20 Temmuz 2013 Cumartesi

Gelincik Ruhlu Şehirler - Pınar Altanoğlu Salman


Photo by Pınar Altanoğlu
YAŞAMAK
Sonuna dek umutlanmaktır.
Yaşamak,
Bazen…
Annenin göğsünde ağlamaktır,
Bazen…
Sevginin sesine sarılmaktır.
Bir mucizeye…
soluğu,
umudu
özlemi,
sevgiyi
doldurup,
Herbiri için sınanmak,
Hepsinde bir başı bir sonu tatmaktır.
Yaşamak iki durak arasında
Zamana karşı koşmaktır.
Pinar Altanoglu İstanbul 23.7.91



Gelincikler sever mi, sevdaları uğruna arasından birdenbire fırlayabildikleri kayalara yabancı hissederler mi, ya da binlercesi bir arada aşkın rengini oluşturdukları tarlaları aşkları uğruna tanımazdan gelirler mi, bile bile koparıldıklarında öleceklerini, koparılmak için dua ederler mi? Gelincik ruhu belki de toprağına sevdalanmaktır, ondan kopamamaktır, peki rüzgara vurulan gelincikler ruhlarını rüzgara kurban ederler mi? Gelincikler sevdayı tanıdıklarında yazı görürler mi? Ruhlarında o ateş kırmızısıyla ve eteklerindeki yeşille yaşarlar mı Ağustos’a kadar ?
Sokaklarının nereye çıktığının planlandığı, bir milletin tarihiyle birlikte yaşama başlamış, insanlarının dingin ve akılcı olduğu şehirler vardır.
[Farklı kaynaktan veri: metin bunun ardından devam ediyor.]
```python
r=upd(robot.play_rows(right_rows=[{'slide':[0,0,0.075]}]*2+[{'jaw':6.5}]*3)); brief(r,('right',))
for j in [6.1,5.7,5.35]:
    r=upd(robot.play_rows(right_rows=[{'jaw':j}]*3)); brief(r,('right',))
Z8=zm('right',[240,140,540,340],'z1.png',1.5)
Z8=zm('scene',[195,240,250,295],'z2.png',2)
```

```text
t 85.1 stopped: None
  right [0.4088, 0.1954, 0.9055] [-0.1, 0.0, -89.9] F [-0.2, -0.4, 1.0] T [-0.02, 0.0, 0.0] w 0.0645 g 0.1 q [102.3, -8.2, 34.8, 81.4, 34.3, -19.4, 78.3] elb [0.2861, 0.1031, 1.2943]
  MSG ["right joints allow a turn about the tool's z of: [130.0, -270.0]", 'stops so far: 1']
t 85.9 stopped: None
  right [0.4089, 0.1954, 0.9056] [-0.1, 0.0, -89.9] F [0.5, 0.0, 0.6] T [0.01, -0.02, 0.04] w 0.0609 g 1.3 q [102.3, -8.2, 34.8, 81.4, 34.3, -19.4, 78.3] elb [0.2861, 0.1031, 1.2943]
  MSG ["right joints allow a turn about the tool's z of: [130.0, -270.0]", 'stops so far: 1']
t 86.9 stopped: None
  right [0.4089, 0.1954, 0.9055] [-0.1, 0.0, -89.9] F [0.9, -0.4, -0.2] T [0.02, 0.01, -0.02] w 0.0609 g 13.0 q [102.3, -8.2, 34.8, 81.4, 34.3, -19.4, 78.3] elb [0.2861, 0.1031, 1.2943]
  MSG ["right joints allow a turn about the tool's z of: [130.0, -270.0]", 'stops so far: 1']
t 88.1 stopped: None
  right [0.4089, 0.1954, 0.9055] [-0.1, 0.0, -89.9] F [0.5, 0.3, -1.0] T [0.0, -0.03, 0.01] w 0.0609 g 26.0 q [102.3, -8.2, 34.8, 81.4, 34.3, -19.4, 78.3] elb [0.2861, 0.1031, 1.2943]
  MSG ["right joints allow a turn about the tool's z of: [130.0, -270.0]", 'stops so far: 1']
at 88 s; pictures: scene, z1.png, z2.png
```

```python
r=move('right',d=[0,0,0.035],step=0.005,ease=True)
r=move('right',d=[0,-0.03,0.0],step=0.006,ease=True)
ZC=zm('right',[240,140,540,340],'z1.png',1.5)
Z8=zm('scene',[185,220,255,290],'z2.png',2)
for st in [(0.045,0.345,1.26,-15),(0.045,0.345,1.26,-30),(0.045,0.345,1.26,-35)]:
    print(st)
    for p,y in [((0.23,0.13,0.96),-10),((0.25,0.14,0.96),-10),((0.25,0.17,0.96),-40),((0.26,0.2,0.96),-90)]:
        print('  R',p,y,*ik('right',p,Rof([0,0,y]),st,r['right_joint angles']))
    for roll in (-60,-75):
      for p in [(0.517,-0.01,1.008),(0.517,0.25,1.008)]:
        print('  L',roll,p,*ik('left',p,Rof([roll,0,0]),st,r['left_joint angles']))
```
Yazların yaz gibi yaşandığı, kışların sonuna kadar kışlığını yaptığı, insanı şaşırtmayan, güven duygusunun ne anlama geldiğini öğreten şehirler. Ne zaman yatıp, ne zaman kalkacağınızı, hangi saatte nerede olunacağını, kimlere selam verip, kimlerden sakınacağınızı sanki doğarken içimize kodlamış şehirler, erkek ruhlu şehirler, erkekler gibidir, söz verdimi tutar, beğendi mi alır, yaşatmak için ölür gerekiyorsa….
Birde bütün yolların denize çıkmak için kavgalaştığı, kavgalaştıkça şehri darmadağanlaştırdığı, kış içinde yazların, yaz içinde fırtınaların yaşandığı, hep bir telaş içinde huzuru bulma çabasında, hep yarına sevdalı, ama hiç uyumadığı için bir türlü yarınına kavuşamayan şehirler. Orada, yola çıkarken eve dönüp dönülmeyeceği meçhuldür, uyku ile uyanıklığın ince çizgisindeki insanların ne yapacağını kimse bilemez. Bir kere kanınıza girdi mi söküp atamazsınız. Hiçbir tedavi sonuç vermez. Kadın ruhlu şehirler bağımlılık yapar, bir anda bağlanır bir ömür unutamazsın, gizemlidir alabildiğine ama gizemine dokunmak için ruhunu ister insanın, beğenisi değişken, beklentisi sonsuz olan şehirler, gerekiyorsa öldüren şehirler…
Birbirlerine olan tek benzerlikleri, biteviye birbirlerine giden kavşakları gösterir bu şehirler, birbirlerine en yakın, en uzak kavşakları gösterirler her fırsatta, birbirlerine varmayı ve birbirlerinden uzak durmayı iyi bilirler. Orta noktada birleşmek isteseler de, yada nerede kesişir yolları bilseler de, o yolları asla kesiştirmezler, çünkü yollar bir yerde kesiştiğinde, biter bütün hikayeler, şarkılar biter, umutlar biter…
Oysa kavşaklarda, fotoğraflarda ki gibi umut bitmez, bir sonraki kare yoktur, aynı karededir her duygu…Şiirde de umut bitmez, herkes yaşadığı kadarını hisseder okuduğu mısrada…ya da yaşattığı kadarını…aynı şiirde tüm duygular yaşanır,bazen bir ömre bedeldir bir satır, bir söz…
Erkek ruhlu bir şehirden bir adamla, kadın ruhlu şehirden bir kadın karşılaşmaya görsün bir kez, binlerce kare, binlerce mısra can bulur her yazdan, her fırtınadan, her sakin bakıştan, her savaştan, her yarına koşan geceden…An’lar yaşanır görece zamanlar içinde….Yıllar geçer, geçmez denen saatlerde…Tüm nasıl olurlar, ne olduğuna döndüğünde, gece ile gündüz arasındaki çizgi görünmez olur artık, ay’ı güneşten, denizi göl’den ayırmak için bakışı o yöne çevirmek gerek ilkin, ne komik !! bundan evvel gördüklerimiz, binlerce kez yanından geçtiğimiz, içinde hikayeler yaşadığımız yerler, yerini, sanki hiç bilmediğimiz şehirlerin mekanlarına bırakır, birbiri içinde kayboldukça insan, hangi şehirde olsa ayni fotoğrafı çeker, ayni şiiri okur sanki….Sanki, hiç bitmeyecek bir hikayede yaşıyormuş hissine kapılır çoğu zaman…. Başka nedir ki yaşam….’’ Life is what you make out of it…’’ Her oluşturduğumuz karede bir ömre bedel şiiri yazmak…..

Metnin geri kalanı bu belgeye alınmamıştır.